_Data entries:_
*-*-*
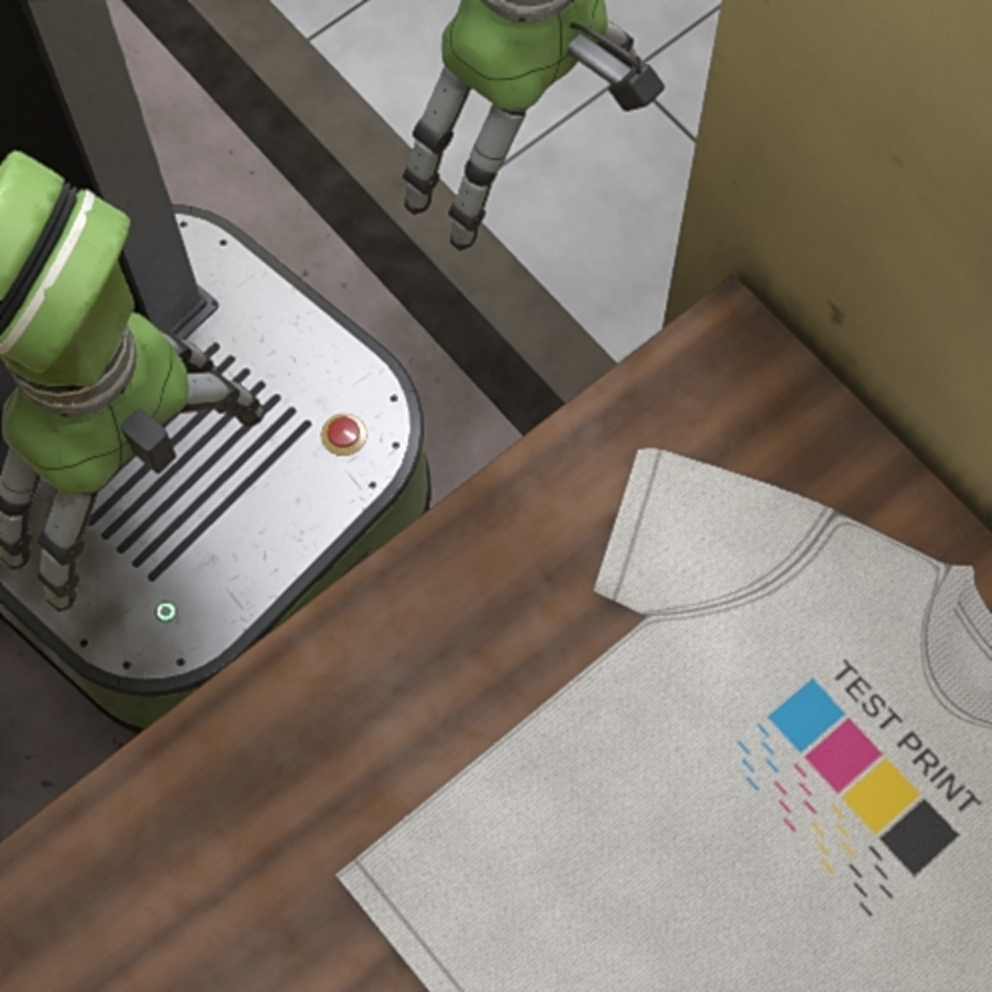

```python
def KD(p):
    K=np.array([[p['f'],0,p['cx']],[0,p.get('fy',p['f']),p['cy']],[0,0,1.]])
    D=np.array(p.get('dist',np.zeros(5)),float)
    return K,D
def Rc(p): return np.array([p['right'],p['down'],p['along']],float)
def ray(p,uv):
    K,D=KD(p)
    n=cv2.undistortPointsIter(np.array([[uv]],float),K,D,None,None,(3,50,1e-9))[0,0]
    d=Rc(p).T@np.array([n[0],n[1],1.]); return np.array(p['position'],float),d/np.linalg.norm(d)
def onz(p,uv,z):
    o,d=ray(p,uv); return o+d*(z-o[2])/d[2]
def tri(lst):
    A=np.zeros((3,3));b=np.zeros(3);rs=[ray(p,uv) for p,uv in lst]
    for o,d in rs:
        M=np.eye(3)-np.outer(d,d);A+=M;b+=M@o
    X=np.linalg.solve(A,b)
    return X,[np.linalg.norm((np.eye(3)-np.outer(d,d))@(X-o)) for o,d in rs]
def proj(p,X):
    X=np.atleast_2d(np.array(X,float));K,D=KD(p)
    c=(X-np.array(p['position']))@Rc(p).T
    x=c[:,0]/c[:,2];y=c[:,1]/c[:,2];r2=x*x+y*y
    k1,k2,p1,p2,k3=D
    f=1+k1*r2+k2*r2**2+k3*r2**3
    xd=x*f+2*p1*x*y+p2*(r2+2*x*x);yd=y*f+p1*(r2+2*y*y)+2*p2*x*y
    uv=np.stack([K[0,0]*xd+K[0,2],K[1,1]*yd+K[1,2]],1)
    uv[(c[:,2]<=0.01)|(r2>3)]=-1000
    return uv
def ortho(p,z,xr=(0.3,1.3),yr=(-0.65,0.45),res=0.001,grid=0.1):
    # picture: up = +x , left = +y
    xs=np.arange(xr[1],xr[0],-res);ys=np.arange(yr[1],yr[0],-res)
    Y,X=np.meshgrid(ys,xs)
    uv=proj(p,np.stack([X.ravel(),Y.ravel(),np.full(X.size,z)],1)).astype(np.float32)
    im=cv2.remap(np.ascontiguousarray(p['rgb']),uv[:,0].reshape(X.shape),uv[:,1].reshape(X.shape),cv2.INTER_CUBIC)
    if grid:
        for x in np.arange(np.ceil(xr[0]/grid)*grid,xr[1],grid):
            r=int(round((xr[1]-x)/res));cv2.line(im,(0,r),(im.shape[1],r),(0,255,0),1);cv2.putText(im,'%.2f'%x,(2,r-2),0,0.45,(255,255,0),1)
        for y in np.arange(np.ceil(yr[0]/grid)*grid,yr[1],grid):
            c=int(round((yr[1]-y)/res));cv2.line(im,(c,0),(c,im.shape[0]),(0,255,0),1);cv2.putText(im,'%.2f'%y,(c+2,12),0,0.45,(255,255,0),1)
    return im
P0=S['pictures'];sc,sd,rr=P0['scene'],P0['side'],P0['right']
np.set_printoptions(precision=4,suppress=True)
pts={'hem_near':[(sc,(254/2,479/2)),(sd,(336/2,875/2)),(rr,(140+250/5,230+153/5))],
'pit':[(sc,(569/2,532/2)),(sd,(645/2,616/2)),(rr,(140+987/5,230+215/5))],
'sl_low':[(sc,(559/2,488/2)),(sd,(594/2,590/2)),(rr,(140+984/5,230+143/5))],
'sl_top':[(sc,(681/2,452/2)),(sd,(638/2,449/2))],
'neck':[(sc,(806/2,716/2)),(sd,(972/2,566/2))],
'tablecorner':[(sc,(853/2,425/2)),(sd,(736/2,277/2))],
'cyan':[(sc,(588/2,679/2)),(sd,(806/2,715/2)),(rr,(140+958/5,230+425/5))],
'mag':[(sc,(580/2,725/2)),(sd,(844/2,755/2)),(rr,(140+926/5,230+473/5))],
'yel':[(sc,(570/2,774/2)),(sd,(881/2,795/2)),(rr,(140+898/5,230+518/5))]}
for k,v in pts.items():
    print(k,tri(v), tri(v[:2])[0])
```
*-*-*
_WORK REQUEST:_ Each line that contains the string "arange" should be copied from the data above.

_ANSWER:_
    xs=np.arange(xr[1],xr[0],-res);ys=np.arange(yr[1],yr[0],-res)
        for x in np.arange(np.ceil(xr[0]/grid)*grid,xr[1],grid):
        for y in np.arange(np.ceil(yr[0]/grid)*grid,yr[1],grid):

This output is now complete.